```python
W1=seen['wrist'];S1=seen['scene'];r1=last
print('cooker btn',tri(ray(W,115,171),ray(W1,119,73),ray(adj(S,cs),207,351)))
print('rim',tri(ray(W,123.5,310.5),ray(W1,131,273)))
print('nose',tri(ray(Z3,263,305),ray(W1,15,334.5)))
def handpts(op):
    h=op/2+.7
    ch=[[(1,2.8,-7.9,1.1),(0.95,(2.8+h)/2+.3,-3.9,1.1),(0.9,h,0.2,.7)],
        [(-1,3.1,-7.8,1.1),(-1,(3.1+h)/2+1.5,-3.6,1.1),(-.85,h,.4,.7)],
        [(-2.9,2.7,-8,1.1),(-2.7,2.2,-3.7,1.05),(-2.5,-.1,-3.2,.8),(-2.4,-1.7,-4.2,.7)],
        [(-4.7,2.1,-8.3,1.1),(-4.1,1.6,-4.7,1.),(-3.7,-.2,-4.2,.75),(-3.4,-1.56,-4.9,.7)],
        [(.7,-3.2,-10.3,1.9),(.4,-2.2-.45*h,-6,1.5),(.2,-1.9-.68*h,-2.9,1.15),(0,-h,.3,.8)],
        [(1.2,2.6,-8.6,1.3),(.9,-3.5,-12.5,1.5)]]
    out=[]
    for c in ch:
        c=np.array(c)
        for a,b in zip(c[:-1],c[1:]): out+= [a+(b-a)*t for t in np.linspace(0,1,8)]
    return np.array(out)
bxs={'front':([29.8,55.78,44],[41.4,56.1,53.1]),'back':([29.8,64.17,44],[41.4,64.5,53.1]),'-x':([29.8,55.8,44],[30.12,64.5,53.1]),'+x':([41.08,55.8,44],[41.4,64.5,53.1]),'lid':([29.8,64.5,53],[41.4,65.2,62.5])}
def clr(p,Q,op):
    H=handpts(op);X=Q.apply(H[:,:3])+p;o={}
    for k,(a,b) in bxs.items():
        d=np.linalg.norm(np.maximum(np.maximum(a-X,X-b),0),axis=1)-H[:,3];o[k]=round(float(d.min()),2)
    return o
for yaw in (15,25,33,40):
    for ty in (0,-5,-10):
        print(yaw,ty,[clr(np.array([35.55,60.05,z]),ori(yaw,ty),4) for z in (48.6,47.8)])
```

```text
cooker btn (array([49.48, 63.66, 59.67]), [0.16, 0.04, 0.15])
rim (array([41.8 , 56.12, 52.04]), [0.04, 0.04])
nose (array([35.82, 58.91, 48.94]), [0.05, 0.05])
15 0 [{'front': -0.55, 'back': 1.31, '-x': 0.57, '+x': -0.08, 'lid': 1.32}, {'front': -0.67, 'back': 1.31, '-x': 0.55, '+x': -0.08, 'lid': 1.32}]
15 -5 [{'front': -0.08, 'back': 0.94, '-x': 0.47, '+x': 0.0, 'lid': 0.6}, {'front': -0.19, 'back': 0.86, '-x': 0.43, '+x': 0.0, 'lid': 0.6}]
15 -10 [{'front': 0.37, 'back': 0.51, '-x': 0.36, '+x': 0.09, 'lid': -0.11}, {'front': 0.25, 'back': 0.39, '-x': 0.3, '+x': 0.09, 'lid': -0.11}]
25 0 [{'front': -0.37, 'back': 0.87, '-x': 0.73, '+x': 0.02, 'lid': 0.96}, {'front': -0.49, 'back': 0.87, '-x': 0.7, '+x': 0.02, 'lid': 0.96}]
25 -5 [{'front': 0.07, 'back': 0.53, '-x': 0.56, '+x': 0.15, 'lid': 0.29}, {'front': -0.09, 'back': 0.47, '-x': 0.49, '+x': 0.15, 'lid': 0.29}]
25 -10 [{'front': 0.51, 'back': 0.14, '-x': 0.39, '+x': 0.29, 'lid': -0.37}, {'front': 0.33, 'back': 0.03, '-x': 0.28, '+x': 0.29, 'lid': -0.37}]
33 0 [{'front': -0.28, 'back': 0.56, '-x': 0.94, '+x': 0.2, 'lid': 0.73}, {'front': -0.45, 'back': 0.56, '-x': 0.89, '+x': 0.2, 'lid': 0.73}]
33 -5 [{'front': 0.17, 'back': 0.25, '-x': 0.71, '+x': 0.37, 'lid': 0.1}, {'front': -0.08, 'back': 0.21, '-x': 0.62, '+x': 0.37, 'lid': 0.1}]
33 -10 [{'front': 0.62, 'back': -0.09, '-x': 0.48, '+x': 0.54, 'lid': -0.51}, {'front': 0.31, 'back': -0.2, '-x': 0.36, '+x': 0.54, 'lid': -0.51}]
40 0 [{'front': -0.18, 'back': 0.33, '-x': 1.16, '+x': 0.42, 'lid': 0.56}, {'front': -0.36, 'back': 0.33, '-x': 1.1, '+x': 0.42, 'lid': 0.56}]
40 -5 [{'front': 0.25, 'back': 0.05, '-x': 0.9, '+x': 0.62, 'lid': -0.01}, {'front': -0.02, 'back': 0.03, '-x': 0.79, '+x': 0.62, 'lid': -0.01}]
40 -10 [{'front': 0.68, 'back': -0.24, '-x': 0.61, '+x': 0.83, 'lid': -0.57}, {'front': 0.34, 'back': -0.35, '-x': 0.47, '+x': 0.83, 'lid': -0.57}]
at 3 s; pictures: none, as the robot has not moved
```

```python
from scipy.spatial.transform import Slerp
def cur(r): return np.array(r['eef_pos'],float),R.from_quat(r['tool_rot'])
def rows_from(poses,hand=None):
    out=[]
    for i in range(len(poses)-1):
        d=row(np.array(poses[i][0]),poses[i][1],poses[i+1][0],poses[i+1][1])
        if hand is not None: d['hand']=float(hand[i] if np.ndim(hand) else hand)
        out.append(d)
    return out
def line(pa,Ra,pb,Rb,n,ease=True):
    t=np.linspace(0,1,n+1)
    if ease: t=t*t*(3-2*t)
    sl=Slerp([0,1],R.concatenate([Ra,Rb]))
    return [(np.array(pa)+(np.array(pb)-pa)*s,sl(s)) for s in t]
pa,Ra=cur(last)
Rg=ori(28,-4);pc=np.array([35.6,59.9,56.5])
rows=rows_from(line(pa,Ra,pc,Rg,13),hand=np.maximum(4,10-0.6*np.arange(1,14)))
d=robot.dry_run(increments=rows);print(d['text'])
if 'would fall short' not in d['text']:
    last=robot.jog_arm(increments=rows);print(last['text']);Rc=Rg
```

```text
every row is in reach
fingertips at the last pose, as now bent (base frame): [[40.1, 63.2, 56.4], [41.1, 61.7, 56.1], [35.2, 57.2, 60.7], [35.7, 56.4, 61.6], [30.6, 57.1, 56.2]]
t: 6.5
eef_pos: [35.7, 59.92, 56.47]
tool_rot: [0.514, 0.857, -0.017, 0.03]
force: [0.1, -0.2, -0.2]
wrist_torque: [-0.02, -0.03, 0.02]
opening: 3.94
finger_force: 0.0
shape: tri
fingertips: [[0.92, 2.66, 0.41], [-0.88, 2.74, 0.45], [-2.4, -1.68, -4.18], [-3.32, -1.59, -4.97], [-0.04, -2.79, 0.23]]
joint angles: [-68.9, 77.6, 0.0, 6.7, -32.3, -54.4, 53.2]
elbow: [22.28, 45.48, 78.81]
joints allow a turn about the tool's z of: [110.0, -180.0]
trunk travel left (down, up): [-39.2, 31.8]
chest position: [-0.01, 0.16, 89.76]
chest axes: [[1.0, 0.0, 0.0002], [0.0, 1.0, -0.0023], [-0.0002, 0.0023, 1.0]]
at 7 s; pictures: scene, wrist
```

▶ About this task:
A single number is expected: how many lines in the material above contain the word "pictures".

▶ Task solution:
2